Showing posts with label high school. Show all posts
Showing posts with label high school. Show all posts

Thursday, February 28, 2013

Christa Parravani of Guilderland, Acclaimed Memoir

New author Christa Parravani, who graduated from Guilderland High School and spent parts of her childhood in Albany and Schenectady will present her first book, Her, a highly acclaimed memoir about the life and death of her twin sister, Cara Parravani, at UAlbany, Thursday, March 7.

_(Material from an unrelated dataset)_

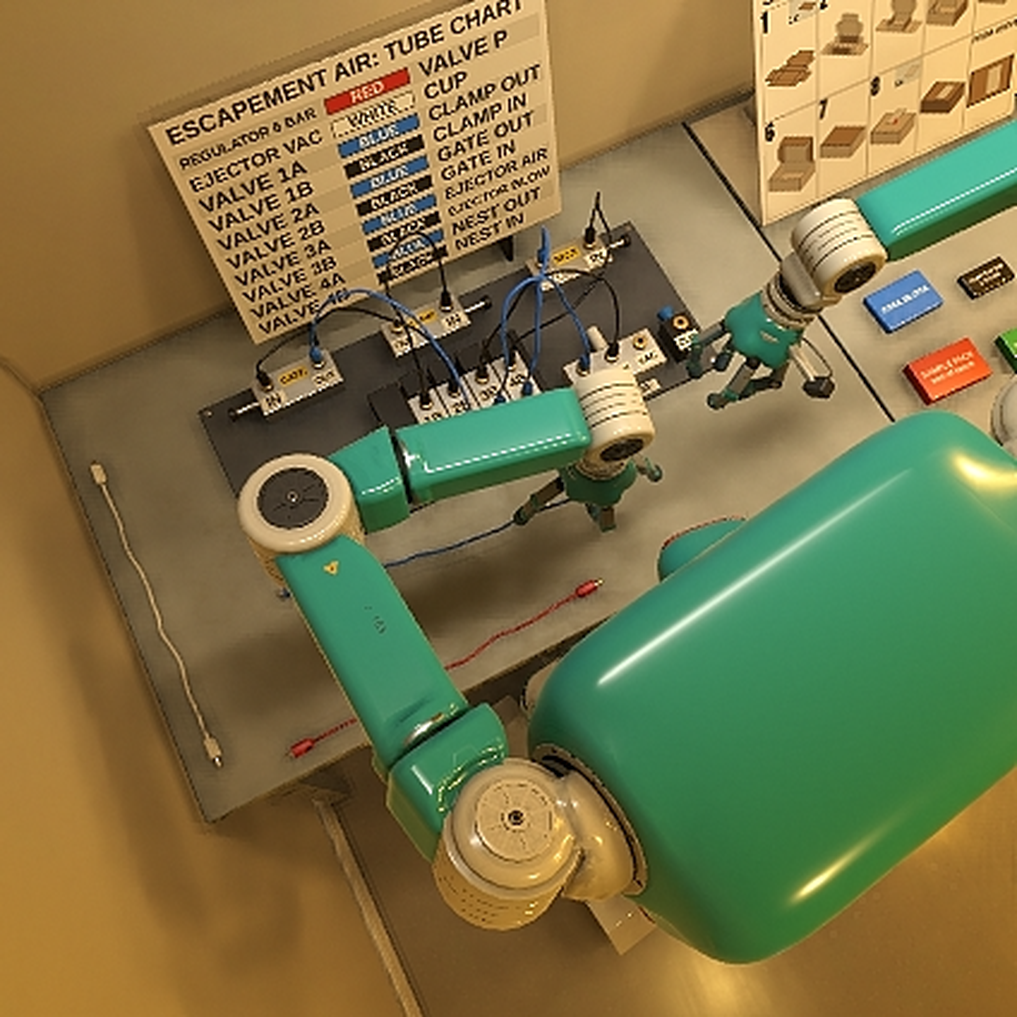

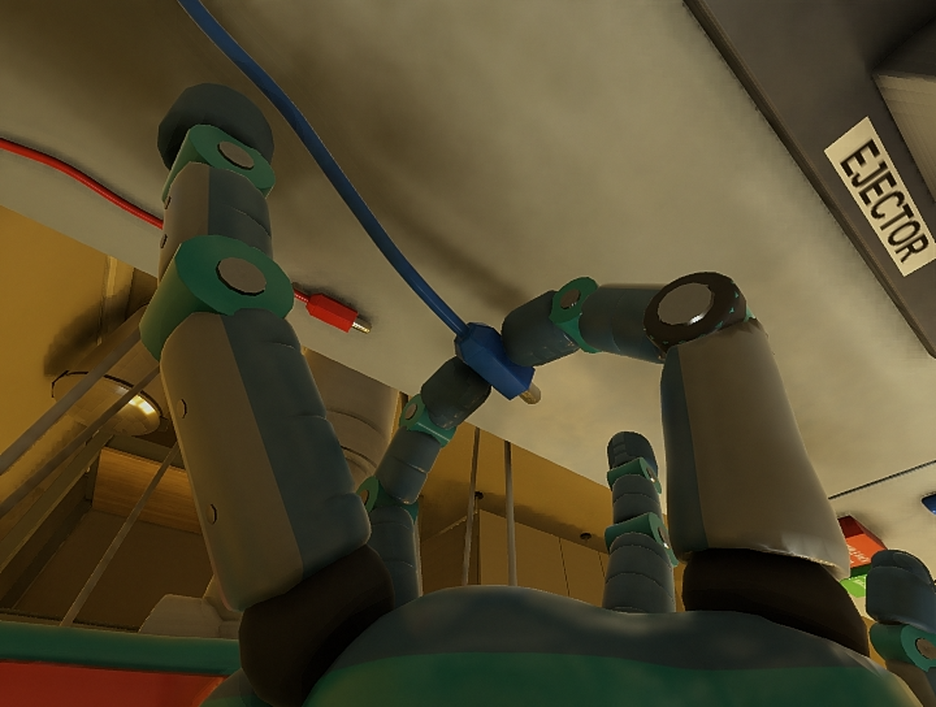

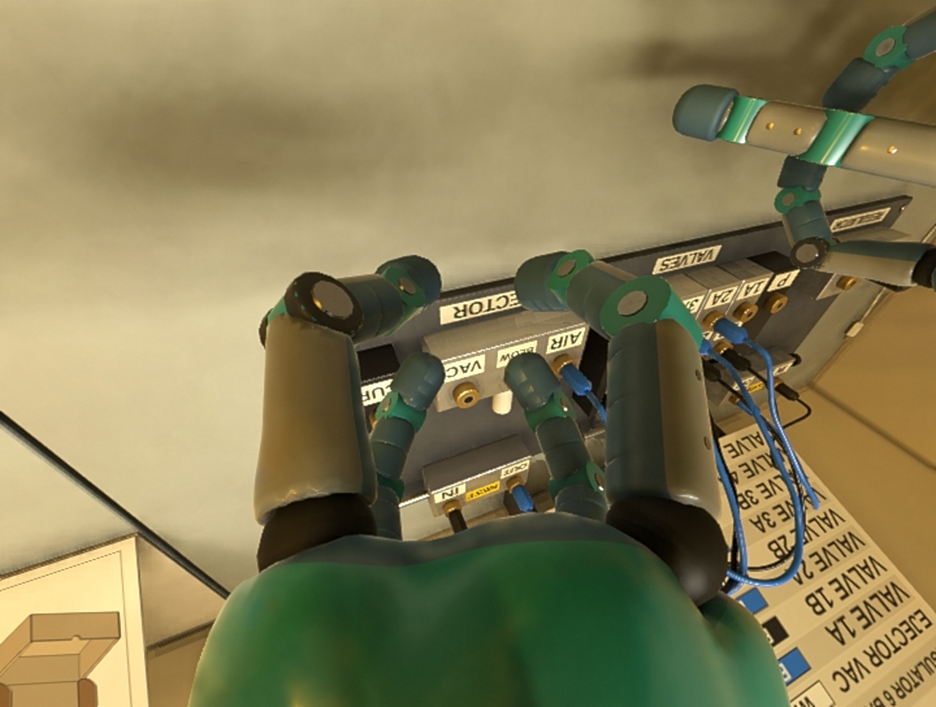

Novelist Jayne Anne Phillips said, “Christa Parravani’s lyrical, no-nonsense Her ranks with the best American memoirs of the decade… an uncompromising love poem to the joys and dangers of shared identity, and an unforgettable treatise on addiction, trauma, survival, and triumph.” Author Nick Flynn called it, “reckless yet delicate, familiar yet otherworldly, precise yet with the soul of a fairytale, and deeply moving in surprising ways.” Novelist Julie Orringer said, “With a photographer’s sharp eye and a gifted writer’s penetrating insight, Parravani writes about being torn apart and then about piecing her life back together, brilliantly illuminating along the way what it means to be a sister, a daughter, a wife, an artist, and— ultimately, and triumphantly— herself.”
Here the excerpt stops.